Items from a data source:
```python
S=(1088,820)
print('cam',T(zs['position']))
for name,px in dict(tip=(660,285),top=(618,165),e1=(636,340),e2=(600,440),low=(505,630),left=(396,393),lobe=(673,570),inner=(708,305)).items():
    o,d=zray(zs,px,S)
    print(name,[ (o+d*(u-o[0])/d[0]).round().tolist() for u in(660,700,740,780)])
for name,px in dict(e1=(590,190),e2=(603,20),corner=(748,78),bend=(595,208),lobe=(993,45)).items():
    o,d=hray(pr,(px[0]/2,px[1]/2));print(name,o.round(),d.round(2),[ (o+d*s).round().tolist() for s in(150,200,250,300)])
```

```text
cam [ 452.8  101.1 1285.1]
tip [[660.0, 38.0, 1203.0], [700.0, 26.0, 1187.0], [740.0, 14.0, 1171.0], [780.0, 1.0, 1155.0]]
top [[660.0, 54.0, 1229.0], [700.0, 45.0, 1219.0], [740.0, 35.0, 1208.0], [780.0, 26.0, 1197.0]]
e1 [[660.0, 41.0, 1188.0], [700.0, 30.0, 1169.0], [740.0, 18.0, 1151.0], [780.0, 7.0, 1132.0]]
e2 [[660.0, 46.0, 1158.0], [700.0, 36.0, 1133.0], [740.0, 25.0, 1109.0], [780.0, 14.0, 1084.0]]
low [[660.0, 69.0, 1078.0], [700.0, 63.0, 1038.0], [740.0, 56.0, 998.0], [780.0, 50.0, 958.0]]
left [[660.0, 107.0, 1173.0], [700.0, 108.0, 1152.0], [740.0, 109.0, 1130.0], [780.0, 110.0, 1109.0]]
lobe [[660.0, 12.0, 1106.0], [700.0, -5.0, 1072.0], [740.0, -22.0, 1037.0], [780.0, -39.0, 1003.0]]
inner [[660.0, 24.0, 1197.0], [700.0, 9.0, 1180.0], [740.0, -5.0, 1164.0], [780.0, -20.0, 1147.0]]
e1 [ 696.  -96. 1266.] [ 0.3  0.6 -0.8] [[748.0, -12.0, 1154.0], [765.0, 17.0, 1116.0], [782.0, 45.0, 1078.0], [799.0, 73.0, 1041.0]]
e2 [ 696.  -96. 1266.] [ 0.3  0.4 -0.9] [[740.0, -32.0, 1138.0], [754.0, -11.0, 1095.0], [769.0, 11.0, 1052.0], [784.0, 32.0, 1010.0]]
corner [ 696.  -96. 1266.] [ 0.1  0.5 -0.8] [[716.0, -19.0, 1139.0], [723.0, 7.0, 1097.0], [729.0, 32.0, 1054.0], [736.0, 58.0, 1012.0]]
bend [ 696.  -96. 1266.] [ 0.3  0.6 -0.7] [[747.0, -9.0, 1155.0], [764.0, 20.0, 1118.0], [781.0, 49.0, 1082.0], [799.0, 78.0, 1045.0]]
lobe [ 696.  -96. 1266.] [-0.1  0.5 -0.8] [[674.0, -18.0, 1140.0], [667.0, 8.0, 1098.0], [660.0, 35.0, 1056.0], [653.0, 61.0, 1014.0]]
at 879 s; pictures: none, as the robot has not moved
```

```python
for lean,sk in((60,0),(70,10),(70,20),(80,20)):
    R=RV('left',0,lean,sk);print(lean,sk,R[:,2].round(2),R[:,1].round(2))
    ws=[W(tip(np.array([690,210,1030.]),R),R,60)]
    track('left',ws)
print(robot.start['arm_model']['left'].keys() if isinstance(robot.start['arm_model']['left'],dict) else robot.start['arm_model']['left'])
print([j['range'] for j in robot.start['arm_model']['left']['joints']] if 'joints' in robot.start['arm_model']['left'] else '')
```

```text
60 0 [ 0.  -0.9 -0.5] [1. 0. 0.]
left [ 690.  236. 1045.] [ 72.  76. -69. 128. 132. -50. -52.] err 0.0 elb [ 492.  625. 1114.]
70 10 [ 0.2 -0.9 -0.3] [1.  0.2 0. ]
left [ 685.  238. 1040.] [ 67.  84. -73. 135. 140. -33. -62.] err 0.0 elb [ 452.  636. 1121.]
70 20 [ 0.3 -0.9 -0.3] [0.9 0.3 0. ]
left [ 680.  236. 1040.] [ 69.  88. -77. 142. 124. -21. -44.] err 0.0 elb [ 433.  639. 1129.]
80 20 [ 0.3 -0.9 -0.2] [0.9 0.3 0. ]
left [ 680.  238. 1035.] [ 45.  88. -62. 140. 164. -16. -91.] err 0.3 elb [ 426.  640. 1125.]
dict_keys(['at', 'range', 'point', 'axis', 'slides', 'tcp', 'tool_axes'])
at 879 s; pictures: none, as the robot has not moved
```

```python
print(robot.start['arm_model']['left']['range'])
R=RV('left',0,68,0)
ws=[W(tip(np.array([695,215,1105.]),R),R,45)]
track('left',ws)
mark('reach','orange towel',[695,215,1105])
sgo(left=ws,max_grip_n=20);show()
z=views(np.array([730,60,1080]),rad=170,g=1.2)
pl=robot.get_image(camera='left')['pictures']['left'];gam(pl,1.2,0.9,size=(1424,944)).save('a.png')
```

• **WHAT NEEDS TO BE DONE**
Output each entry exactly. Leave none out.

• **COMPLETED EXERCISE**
```python
S=(1088,820)
print('cam',T(zs['position']))
for name,px in dict(tip=(660,285),top=(618,165),e1=(636,340),e2=(600,440),low=(505,630),left=(396,393),lobe=(673,570),inner=(708,305)).items():
    o,d=zray(zs,px,S)
    print(name,[ (o+d*(u-o[0])/d[0]).round().tolist() for u in(660,700,740,780)])
for name,px in dict(e1=(590,190),e2=(603,20),corner=(748,78),bend=(595,208),lobe=(993,45)).items():
    o,d=hray(pr,(px[0]/2,px[1]/2));print(name,o.round(),d.round(2),[ (o+d*s).round().tolist() for s in(150,200,250,300)])
```

```text
cam [ 452.8  101.1 1285.1]
tip [[660.0, 38.0, 1203.0], [700.0, 26.0, 1187.0], [740.0, 14.0, 1171.0], [780.0, 1.0, 1155.0]]
top [[660.0, 54.0, 1229.0], [700.0, 45.0, 1219.0], [740.0, 35.0, 1208.0], [780.0, 26.0, 1197.0]]
e1 [[660.0, 41.0, 1188.0], [700.0, 30.0, 1169.0], [740.0, 18.0, 1151.0], [780.0, 7.0, 1132.0]]
e2 [[660.0, 46.0, 1158.0], [700.0, 36.0, 1133.0], [740.0, 25.0, 1109.0], [780.0, 14.0, 1084.0]]
low [[660.0, 69.0, 1078.0], [700.0, 63.0, 1038.0], [740.0, 56.0, 998.0], [780.0, 50.0, 958.0]]
left [[660.0, 107.0, 1173.0], [700.0, 108.0, 1152.0], [740.0, 109.0, 1130.0], [780.0, 110.0, 1109.0]]
lobe [[660.0, 12.0, 1106.0], [700.0, -5.0, 1072.0], [740.0, -22.0, 1037.0], [780.0, -39.0, 1003.0]]
inner [[660.0, 24.0, 1197.0], [700.0, 9.0, 1180.0], [740.0, -5.0, 1164.0], [780.0, -20.0, 1147.0]]
e1 [ 696.  -96. 1266.] [ 0.3  0.6 -0.8] [[748.0, -12.0, 1154.0], [765.0, 17.0, 1116.0], [782.0, 45.0, 1078.0], [799.0, 73.0, 1041.0]]
e2 [ 696.  -96. 1266.] [ 0.3  0.4 -0.9] [[740.0, -32.0, 1138.0], [754.0, -11.0, 1095.0], [769.0, 11.0, 1052.0], [784.0, 32.0, 1010.0]]
corner [ 696.  -96. 1266.] [ 0.1  0.5 -0.8] [[716.0, -19.0, 1139.0], [723.0, 7.0, 1097.0], [729.0, 32.0, 1054.0], [736.0, 58.0, 1012.0]]
bend [ 696.  -96. 1266.] [ 0.3  0.6 -0.7] [[747.0, -9.0, 1155.0], [764.0, 20.0, 1118.0], [781.0, 49.0, 1082.0], [799.0, 78.0, 1045.0]]
lobe [ 696.  -96. 1266.] [-0.1  0.5 -0.8] [[674.0, -18.0, 1140.0], [667.0, 8.0, 1098.0], [660.0, 35.0, 1056.0], [653.0, 61.0, 1014.0]]
at 879 s; pictures: none, as the robot has not moved
```

```python
for lean,sk in((60,0),(70,10),(70,20),(80,20)):
    R=RV('left',0,lean,sk);print(lean,sk,R[:,2].round(2),R[:,1].round(2))
    ws=[W(tip(np.array([690,210,1030.]),R),R,60)]
    track('left',ws)
print(robot.start['arm_model']['left'].keys() if isinstance(robot.start['arm_model']['left'],dict) else robot.start['arm_model']['left'])
print([j['range'] for j in robot.start['arm_model']['left']['joints']] if 'joints' in robot.start['arm_model']['left'] else '')
```

```text
60 0 [ 0.  -0.9 -0.5] [1. 0. 0.]
left [ 690.  236. 1045.] [ 72.  76. -69. 128. 132. -50. -52.] err 0.0 elb [ 492.  625. 1114.]
70 10 [ 0.2 -0.9 -0.3] [1.  0.2 0. ]
left [ 685.  238. 1040.] [ 67.  84. -73. 135. 140. -33. -62.] err 0.0 elb [ 452.  636. 1121.]
70 20 [ 0.3 -0.9 -0.3] [0.9 0.3 0. ]
left [ 680.  236. 1040.] [ 69.  88. -77. 142. 124. -21. -44.] err 0.0 elb [ 433.  639. 1129.]
80 20 [ 0.3 -0.9 -0.2] [0.9 0.3 0. ]
left [ 680.  238. 1035.] [ 45.  88. -62. 140. 164. -16. -91.] err 0.3 elb [ 426.  640. 1125.]
dict_keys(['at', 'range', 'point', 'axis', 'slides', 'tcp', 'tool_axes'])
at 879 s; pictures: none, as the robot has not moved
```

```python
print(robot.start['arm_model']['left']['range'])
R=RV('left',0,68,0)
ws=[W(tip(np.array([695,215,1105.]),R),R,45)]
track('left',ws)
mark('reach','orange towel',[695,215,1105])
sgo(left=ws,max_grip_n=20);show()
z=views(np.array([730,60,1080]),rad=170,g=1.2)
pl=robot.get_image(camera='left')['pictures']['left'];gam(pl,1.2,0.9,size=(1424,944)).save('a.png')
```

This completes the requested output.